Andrew Watkinson, violin and guest leader
Harvey de Souza, violin
Jennifer Godson, violin
Martin Burgess, violin
Robert Smissen, viola
Duncan Ferguson, viola
Stephen Orton, cello
John Heley, cello
The Academy of St. Martin in the Fields was formed in 1959 by a group of
eleven enthusiastic musicians with the aim of performing in public without a
conductor. Their first three recordings led to a succession of
long-term contracts, and the Academy quickly took their place among the most
recorded ensembles in history. As the repertoire expanded from Baroque
to Mozart, Bartók, and Beethoven, so it became necessary for the principal
violin, Neville Marriner, to conduct the larger orchestra.
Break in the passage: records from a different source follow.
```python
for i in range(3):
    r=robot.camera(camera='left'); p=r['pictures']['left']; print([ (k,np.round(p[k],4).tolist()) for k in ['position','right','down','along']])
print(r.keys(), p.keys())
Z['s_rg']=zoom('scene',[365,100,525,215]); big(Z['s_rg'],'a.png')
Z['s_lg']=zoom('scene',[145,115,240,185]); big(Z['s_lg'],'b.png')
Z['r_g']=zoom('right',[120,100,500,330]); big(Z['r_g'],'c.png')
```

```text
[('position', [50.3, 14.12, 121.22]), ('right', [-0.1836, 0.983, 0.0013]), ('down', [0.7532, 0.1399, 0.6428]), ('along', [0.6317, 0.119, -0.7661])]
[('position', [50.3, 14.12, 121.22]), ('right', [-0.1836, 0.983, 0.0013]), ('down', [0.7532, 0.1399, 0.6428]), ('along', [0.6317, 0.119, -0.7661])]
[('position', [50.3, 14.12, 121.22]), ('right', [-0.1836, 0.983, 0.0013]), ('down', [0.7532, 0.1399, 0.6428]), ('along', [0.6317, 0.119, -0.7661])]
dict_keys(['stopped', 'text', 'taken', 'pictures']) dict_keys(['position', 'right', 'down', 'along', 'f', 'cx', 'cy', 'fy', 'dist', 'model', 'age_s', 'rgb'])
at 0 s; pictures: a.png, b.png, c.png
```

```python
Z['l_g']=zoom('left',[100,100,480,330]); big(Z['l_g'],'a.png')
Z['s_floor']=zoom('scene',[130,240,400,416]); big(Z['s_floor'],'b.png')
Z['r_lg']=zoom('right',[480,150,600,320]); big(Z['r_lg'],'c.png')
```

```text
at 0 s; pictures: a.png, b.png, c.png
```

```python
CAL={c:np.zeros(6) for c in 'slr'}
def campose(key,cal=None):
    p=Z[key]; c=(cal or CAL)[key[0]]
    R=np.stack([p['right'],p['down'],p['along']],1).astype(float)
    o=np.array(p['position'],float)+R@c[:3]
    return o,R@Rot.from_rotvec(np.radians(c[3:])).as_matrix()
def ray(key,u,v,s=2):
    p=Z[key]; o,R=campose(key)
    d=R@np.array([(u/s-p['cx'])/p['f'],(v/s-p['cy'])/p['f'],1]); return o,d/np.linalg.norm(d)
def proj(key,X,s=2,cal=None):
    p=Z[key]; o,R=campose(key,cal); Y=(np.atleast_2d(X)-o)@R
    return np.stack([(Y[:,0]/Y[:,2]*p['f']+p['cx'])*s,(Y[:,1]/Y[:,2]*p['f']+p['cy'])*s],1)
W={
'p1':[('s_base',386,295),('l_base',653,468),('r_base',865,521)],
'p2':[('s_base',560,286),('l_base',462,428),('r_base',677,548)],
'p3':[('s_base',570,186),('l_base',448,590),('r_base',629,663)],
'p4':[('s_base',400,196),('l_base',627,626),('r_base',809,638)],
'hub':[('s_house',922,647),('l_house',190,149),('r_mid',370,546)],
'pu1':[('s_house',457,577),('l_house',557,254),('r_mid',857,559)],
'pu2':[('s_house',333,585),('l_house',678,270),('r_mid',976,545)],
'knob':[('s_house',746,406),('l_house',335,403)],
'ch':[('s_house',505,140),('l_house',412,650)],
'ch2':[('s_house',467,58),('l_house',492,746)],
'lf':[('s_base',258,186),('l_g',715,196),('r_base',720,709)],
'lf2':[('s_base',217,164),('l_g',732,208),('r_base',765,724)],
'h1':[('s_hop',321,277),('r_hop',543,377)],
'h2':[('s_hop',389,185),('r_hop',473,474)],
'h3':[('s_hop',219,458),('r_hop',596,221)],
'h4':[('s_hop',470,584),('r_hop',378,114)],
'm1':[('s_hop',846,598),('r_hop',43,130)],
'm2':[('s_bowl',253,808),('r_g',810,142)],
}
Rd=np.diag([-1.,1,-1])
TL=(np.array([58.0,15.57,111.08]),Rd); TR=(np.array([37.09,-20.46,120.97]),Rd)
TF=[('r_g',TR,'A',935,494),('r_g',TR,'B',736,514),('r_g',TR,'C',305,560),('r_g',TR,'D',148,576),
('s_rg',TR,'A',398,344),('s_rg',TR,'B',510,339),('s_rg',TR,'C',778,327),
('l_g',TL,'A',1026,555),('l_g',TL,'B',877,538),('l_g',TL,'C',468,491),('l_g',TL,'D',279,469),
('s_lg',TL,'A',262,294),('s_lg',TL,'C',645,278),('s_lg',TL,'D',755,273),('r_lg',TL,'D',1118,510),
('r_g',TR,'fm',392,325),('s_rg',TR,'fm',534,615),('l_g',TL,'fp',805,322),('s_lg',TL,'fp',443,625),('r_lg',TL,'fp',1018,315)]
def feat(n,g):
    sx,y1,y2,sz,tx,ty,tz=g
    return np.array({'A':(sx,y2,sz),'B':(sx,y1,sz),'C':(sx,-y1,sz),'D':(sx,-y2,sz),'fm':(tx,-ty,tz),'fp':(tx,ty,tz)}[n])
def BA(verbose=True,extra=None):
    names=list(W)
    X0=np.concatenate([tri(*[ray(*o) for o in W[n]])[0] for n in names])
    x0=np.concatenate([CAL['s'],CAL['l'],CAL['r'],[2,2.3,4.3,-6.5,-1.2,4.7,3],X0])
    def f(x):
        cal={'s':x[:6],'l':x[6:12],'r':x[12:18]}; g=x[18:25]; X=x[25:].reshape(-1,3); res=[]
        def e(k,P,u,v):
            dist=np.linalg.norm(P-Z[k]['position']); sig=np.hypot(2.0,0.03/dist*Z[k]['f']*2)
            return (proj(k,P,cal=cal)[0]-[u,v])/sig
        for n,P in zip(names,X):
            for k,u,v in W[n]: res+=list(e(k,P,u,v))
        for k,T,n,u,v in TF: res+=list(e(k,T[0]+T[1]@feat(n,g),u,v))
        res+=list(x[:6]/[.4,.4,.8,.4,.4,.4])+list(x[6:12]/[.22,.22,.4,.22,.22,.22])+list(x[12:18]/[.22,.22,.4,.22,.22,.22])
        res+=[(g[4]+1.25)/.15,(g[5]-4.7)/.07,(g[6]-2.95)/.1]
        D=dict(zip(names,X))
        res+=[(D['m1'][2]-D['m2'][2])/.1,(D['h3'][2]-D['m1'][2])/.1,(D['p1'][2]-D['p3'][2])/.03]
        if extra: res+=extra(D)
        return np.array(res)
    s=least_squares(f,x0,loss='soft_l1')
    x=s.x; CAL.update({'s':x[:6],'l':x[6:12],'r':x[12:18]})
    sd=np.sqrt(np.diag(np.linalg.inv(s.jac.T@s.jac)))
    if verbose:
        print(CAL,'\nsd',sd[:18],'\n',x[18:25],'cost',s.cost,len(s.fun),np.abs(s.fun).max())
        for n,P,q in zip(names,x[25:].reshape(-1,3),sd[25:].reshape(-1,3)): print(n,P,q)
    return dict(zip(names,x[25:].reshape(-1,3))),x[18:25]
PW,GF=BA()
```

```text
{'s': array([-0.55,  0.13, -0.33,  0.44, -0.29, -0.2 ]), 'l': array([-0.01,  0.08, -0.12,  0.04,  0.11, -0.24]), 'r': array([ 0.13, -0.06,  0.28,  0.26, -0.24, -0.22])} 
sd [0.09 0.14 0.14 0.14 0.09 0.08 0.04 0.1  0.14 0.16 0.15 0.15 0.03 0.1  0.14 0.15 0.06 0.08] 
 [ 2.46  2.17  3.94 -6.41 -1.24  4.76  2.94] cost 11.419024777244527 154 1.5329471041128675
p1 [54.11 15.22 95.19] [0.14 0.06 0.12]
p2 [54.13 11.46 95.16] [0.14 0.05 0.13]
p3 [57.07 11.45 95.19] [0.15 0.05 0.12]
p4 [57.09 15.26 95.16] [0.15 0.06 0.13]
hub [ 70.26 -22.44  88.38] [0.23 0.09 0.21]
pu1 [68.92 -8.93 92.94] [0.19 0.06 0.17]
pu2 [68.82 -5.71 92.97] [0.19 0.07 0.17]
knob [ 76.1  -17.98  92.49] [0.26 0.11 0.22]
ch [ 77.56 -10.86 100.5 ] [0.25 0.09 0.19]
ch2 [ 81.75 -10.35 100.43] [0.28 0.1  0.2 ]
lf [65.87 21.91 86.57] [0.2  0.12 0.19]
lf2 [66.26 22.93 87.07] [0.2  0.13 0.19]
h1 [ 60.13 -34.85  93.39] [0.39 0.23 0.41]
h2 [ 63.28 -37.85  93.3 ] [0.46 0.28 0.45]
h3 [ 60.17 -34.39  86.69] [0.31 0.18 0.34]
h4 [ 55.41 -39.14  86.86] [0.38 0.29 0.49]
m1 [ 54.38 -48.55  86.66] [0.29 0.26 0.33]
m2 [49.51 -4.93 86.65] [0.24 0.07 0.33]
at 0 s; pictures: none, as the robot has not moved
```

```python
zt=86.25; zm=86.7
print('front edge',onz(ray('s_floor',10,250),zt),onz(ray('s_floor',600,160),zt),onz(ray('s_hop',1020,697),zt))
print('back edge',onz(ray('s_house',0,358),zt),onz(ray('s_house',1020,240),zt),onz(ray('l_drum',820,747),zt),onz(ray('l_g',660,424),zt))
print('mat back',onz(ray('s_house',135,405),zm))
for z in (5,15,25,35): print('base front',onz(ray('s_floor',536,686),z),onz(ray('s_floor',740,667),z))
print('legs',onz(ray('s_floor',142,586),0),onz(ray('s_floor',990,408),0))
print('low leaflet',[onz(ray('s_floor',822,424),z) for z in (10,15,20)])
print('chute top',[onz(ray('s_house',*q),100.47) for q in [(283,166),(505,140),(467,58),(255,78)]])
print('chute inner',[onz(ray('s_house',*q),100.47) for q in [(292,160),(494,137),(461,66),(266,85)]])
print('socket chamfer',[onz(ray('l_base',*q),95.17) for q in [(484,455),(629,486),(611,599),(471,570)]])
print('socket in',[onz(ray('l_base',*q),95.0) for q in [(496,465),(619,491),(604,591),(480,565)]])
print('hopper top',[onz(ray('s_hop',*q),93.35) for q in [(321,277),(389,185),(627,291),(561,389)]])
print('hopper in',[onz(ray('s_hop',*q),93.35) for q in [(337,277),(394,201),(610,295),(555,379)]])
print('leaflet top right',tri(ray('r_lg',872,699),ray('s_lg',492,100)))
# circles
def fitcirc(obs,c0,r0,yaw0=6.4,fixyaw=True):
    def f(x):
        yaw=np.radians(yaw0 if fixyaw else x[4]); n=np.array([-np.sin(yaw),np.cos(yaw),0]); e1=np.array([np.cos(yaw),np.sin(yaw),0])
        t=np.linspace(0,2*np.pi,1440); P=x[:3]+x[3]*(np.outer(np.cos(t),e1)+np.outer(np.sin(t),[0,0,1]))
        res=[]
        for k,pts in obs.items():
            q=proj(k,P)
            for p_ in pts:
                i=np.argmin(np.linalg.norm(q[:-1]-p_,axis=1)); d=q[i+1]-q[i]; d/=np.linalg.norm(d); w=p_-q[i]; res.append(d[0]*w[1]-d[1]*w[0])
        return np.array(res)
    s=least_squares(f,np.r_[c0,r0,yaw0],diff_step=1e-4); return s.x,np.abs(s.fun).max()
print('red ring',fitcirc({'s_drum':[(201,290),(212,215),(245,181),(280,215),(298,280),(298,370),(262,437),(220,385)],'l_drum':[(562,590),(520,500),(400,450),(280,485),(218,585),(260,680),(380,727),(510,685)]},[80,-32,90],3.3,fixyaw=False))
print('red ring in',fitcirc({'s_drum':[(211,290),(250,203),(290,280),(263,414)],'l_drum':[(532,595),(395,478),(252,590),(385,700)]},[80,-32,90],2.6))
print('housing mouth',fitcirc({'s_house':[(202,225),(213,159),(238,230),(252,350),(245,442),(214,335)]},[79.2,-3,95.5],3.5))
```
The Academy of St. Martin in the Fields Chamber Ensemble was created in 1967
to perform the larger chamber works—from quintets to octets—with players who
customarily work together, instead of the usual string quartet with
additional guests. Drawn from the principal players of the orchestra,
the Chamber Ensemble tours as a string octet, string sextet, and in other
configurations including winds. Its touring commitments are extensive,
with annual visits to France, Germany, and Spain, and frequent tours to
North and South America, Australia, New Zealand, and Taiwan.
The Ensemble's autumn, 2011 North American tour brings them to nine cities,
including Vancouver, Canada; Chico, CA; Madison, WI; Columbus, OH; Iowa
City, IA; Ithaca, NY; London, Ontario, Canada; Sault St. Marie, Canada; and
Clinton, CT.
Contracts with Philips Classics, Hyperion, and Chandos have led to the
release of over thirty CDs by the Chamber Ensemble.
The Academy of St. Martin in the Fields Chamber Ensemble appears by
arrangement with David Rowe Artists,
www.davidroweartists.com.
Richard Strauss (born Munich, June 11, 1864; died Garmisch-Partenkirchen, Bavaria, September 8, 1949)
String Sextet (excerpted 1943, from the opera Capriccio, op. 85, composed 1940-1941)
Andante con moto
Richard Strauss’s position in German society during the period of
National Socialism has long been a matter of controversy. Although he
was neither a Nazi sympathizer nor an anti-Semite, several of his choices
and actions over the years played into Nazi hands. When Toscanini
withdrew from the Bayreuth Festival in 1933 in protest against Nazi
anti-Semitism, Strauss stepped in to save the event. In the process,
however, he also handed the Nazis a public relations coup. Goebbels
rewarded Strauss by creating the Reichsmusikkammer, the state music bureau,
and making him its head, without the composer’s consent.
Strauss wasn’t to hold the post for long, though. In July 1929, his
longtime librettist Hugo von Hofmannsthal had died of a stroke, and it was
not until Strauss met the Jewish biographer and novelist, the Austrian
Stefan Zweig in 1931, that he felt he had found a worthy successor.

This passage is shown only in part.